In one meetings, we were prompted to “dream wildly” about the future of our school. I suggested, in the wake of hundreds of people having lost their jobs, that we imagine a model based on distributive justice for job and budget cuts or, dreaming wilder still, a wholly cooperatively-owned university.
“Haha,” said the chair. “I’m going to punt on that.”
I’m not willing to let “imagination” be a joke. I’m not willing to leave “music” to music institutions. I no longer want to be a Professional Musician. I want to be an Ethical Musician.
(As an aside, I just registered a cheap ten-year lease of the domain name ethicalmusician.com. What does it say that no one in the history of the internet has vied for this title?)
Hence this newsletter. It’s called “The Rest” because a rest is a breath; a pause; the silence that says everything that hasn’t been said. I’m thinking of it as a living laboratory, an unfolding journal where I articulate why I choose to continue to invest in music; what music profession I wish to work in; and how it is that I wish to go on.
For now, I’m thinking of three kinds of pieces:
Practice Journal: Notes from my process of active recovery from the old traumas of professional training: turning ghosts into ancestors, renegotiating my relationship to the viola, and building an ethical practice;
Critical Thinking: Rigorous research and sharp writing about musicians’ lives and livelihoods in the global pandemic that cuts through magical thinking about music, and takes seriously the ways in which gender, race and class bias shape concepts of musical success—what a musician is, and who gets to be one;
Practice Tools: For paid subscribers, lesson plans, worksheets, Q and A sessions, and other practical tools I use to help hundreds of people achieve proven success through my classes and coaching at the New England Conservatory and The New School.

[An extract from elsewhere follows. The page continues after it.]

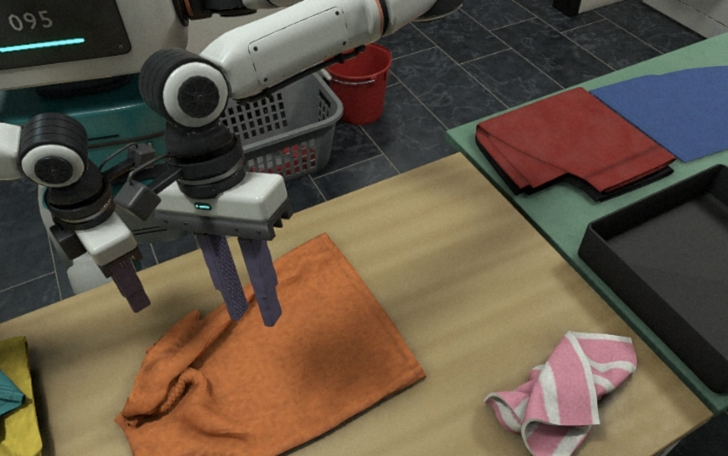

I’m offering all of this because I want to sharpen my own capacity at creating spaces where musicians can activate their fullest potential. Because I want to model the process of reckoning with the monster in me, and I want negotiate a better relationship with music. I want to open the doors to invite others to do the same. Because a world without working musicians is a world that will suffer an incalculable and unnecessary loss.